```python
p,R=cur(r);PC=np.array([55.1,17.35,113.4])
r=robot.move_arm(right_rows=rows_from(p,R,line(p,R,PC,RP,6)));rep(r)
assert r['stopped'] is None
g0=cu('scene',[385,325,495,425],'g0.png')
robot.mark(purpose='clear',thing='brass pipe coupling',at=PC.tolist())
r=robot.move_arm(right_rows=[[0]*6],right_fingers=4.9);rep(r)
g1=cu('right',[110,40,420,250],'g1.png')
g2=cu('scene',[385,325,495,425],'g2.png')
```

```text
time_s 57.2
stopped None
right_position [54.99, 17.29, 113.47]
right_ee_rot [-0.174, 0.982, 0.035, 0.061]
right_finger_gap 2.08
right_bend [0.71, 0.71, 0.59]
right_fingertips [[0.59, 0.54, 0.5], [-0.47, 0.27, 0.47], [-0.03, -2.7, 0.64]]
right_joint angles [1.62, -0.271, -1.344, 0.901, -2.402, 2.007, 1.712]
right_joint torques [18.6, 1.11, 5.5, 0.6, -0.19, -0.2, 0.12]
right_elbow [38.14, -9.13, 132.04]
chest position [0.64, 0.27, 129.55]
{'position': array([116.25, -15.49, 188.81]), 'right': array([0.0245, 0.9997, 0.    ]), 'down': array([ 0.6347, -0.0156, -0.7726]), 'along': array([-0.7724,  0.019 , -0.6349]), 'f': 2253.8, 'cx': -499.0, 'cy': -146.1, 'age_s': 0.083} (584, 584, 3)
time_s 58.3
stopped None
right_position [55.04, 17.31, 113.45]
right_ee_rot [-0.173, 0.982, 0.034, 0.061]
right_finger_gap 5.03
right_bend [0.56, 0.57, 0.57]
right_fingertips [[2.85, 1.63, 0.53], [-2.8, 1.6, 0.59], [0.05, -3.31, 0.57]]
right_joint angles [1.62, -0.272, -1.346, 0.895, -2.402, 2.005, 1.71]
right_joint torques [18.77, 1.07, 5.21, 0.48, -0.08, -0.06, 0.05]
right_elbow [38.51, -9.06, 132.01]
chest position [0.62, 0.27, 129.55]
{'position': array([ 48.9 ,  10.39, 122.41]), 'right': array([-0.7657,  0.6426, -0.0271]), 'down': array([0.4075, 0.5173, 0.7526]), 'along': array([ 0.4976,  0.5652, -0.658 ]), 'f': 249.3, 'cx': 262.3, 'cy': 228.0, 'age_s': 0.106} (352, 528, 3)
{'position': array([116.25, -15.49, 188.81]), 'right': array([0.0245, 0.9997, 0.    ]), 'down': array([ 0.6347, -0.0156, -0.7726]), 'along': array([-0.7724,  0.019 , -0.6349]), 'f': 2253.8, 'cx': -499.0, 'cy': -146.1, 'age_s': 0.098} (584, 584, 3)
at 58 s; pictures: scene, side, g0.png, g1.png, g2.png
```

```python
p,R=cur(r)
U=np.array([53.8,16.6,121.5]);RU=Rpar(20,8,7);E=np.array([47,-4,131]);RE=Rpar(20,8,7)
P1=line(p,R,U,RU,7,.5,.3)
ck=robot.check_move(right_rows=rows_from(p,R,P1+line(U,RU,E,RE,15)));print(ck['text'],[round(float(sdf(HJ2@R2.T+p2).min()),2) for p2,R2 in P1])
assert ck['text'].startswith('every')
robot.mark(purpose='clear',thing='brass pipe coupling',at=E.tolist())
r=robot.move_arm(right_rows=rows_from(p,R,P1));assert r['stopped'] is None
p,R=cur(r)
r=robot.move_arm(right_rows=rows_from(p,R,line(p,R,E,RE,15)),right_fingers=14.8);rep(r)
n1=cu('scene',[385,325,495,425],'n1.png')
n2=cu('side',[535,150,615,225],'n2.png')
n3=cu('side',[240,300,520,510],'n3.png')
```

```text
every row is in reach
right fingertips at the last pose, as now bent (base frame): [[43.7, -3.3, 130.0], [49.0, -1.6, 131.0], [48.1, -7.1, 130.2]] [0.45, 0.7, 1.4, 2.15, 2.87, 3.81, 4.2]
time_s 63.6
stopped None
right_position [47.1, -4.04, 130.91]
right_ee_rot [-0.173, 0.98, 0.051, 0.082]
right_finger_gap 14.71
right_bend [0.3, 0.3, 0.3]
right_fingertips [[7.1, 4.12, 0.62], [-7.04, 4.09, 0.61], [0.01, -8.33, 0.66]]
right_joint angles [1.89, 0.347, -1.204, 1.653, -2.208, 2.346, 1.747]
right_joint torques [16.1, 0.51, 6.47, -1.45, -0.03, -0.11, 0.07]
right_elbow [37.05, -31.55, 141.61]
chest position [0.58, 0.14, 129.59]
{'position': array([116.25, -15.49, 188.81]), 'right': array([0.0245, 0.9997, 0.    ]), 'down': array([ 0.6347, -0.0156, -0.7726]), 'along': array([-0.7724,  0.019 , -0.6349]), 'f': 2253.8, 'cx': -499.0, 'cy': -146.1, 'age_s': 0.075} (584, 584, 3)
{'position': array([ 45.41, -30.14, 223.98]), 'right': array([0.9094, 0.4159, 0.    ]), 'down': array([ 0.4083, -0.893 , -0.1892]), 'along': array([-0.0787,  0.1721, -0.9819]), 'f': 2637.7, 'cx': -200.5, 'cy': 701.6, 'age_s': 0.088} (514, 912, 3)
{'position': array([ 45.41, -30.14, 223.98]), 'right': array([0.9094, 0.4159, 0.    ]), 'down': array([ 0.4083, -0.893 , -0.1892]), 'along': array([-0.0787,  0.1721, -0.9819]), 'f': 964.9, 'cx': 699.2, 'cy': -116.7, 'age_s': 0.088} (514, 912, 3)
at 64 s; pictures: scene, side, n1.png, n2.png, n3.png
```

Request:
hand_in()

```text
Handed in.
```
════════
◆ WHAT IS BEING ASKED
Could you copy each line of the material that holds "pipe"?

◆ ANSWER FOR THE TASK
robot.mark(purpose='clear',thing='brass pipe coupling',at=PC.tolist())
robot.mark(purpose='clear',thing='brass pipe coupling',at=E.tolist())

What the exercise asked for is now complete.